I think bootloaders for Linux have more stages: the initial problem is the same, but then GRUB loads its configuration from [/boot]/grub2/grub.cfg. If it can load a config file, it can also load FS drivers or hibernation files, and prepare the actual kernel boot more subtlety.
Keep in mind this article was written in 2007 about the majority of NT installations at that time. Vista introduced a new unified boot architecture that replaced NTLDR with something that could work on BIOS and UEFI as well (and removed the monolithic EFI loader).
I don't know whether they do, but a clever alternative is to have a stupid boot loader. You don't need to know how to traverse directories, you just need to know what blocks on disk to read. So, just write the number of the first block of the hibernation file to a known location (say in the first disk block) and you are all set.
Well, all: the file may be fragmented. Just store information about where to find all the blocks in the first block of the hibernation file (alternative view of this is that you have a very simple alternative file system on the disk that stores only one file (or a few, if you also want the ability to find the kernel for a cold boot)
Risk with such approaches is that they may not survive defragmentation of the drive. That's a minor risk for a hibernation file, I would say.
before the os goes into hibernation it can write the location of the hibernation image file to a special place for the bootloader to find. OSX also reserves space for the hibernation image, so it shouldn't get fragmented. And the defrag program probably doesn't increase the fragmentation for large files anyway.

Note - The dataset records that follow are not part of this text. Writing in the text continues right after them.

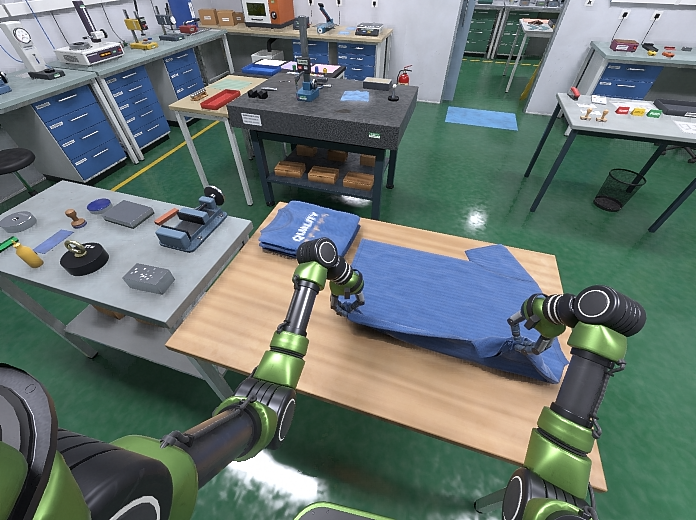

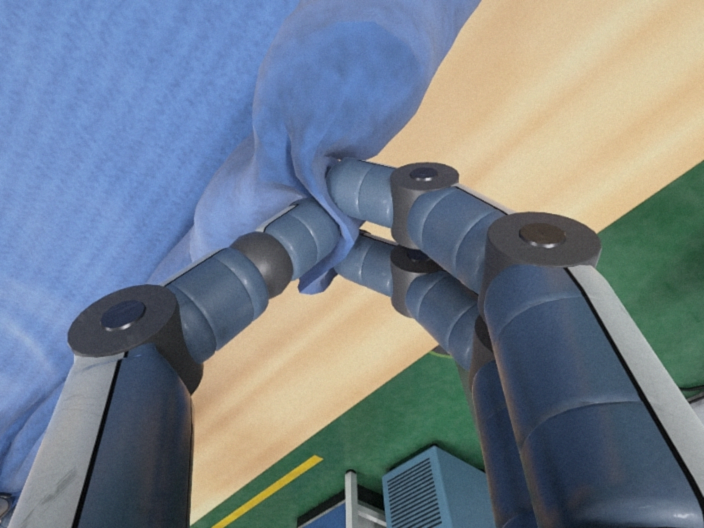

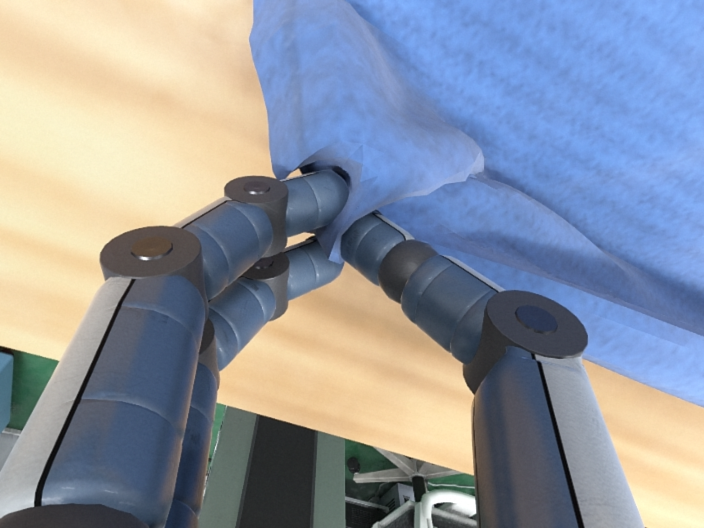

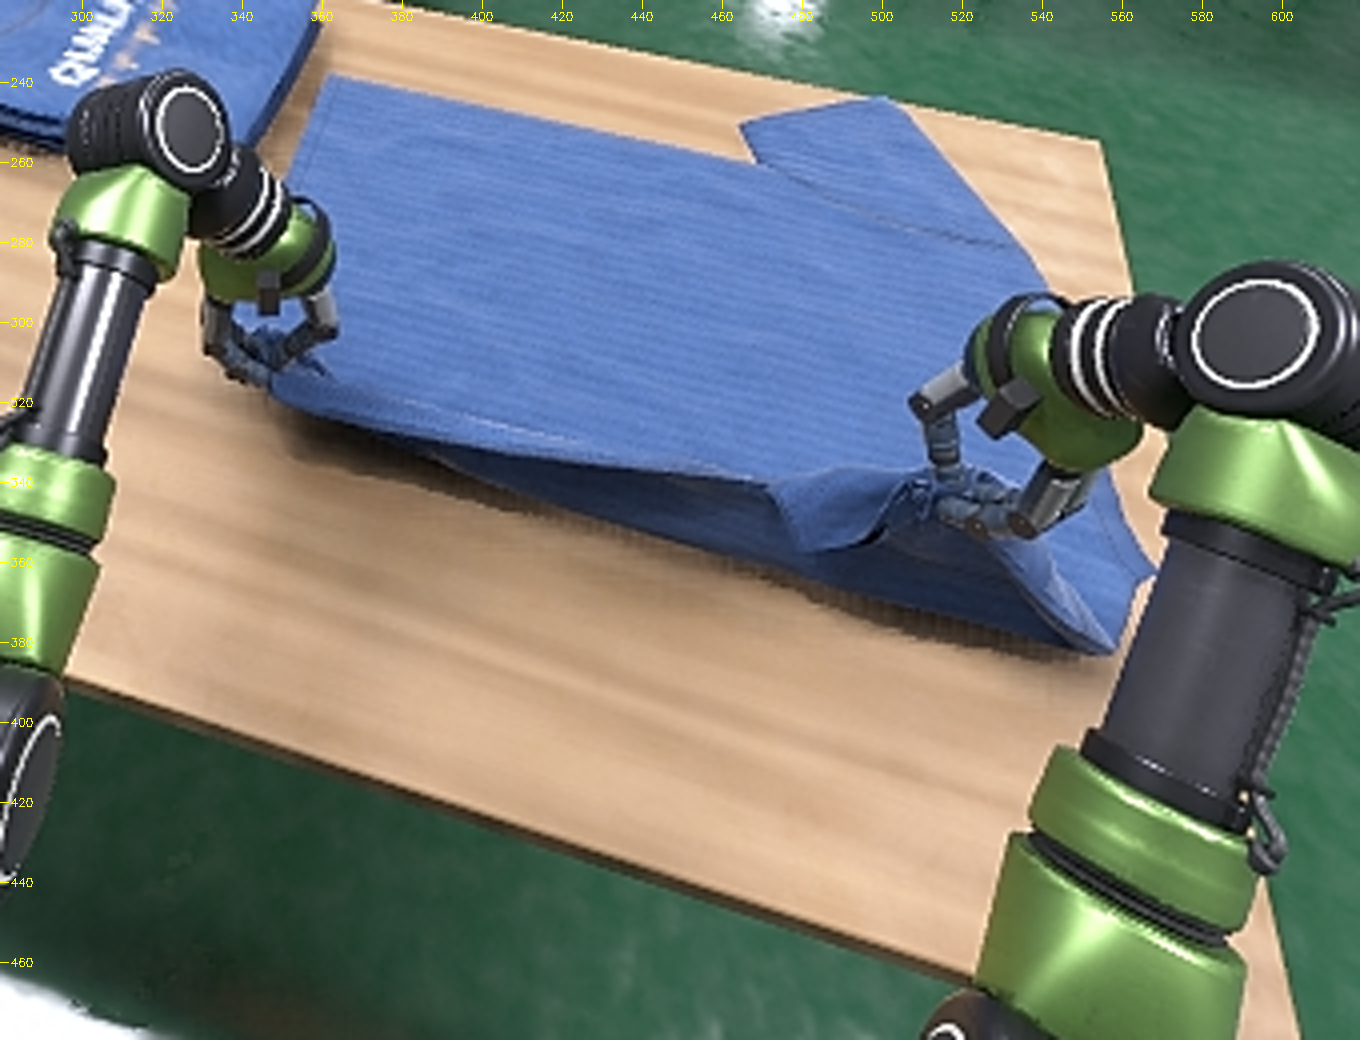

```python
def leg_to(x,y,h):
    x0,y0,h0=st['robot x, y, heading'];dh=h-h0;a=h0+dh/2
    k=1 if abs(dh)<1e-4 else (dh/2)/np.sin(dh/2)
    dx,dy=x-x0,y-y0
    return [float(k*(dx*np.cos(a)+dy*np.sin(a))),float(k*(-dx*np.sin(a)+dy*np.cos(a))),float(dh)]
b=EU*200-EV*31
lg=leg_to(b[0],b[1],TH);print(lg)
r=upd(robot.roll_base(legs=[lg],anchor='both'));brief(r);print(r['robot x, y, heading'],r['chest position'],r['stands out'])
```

If your defragmenter knows about the hibernation system, it will update the 'pointer' to the hibernation file.
Also, you can only hibernate an OS that knows about hibernation. Such an OS would be foolish if it wouldn't write the current location of the hibernation file whenever it went into hibernation.
So, this only is a problem if you hibernate your system, defragment its disk on another system using a defragmenter that doesn't know about hibernation files, and then try to wake up from hibernation. That might happen to people using an old version of a defragmenter, but I doubt it will happen often.
It's because the bootloader contains support for given filesystem. GRUB supports several filesystems, and so does UEFI (FAT read-write) and EFI on Macs (FAT read-write, HFS+ read only).
Back in the good old days, when LILO was the preferred boot loader for Linux, it did not have any idea how to read filesystems, and the block locations were simply recorded into the MBR.
I remember when GRUB first came out, thinking it was somewhat heretical to have filesystem code in a boot loader.
Slackware still uses LILO. Although most people will look at you like you're a fossil for using it these days, I've found it quite simple to configure and it has generally worked without a hitch.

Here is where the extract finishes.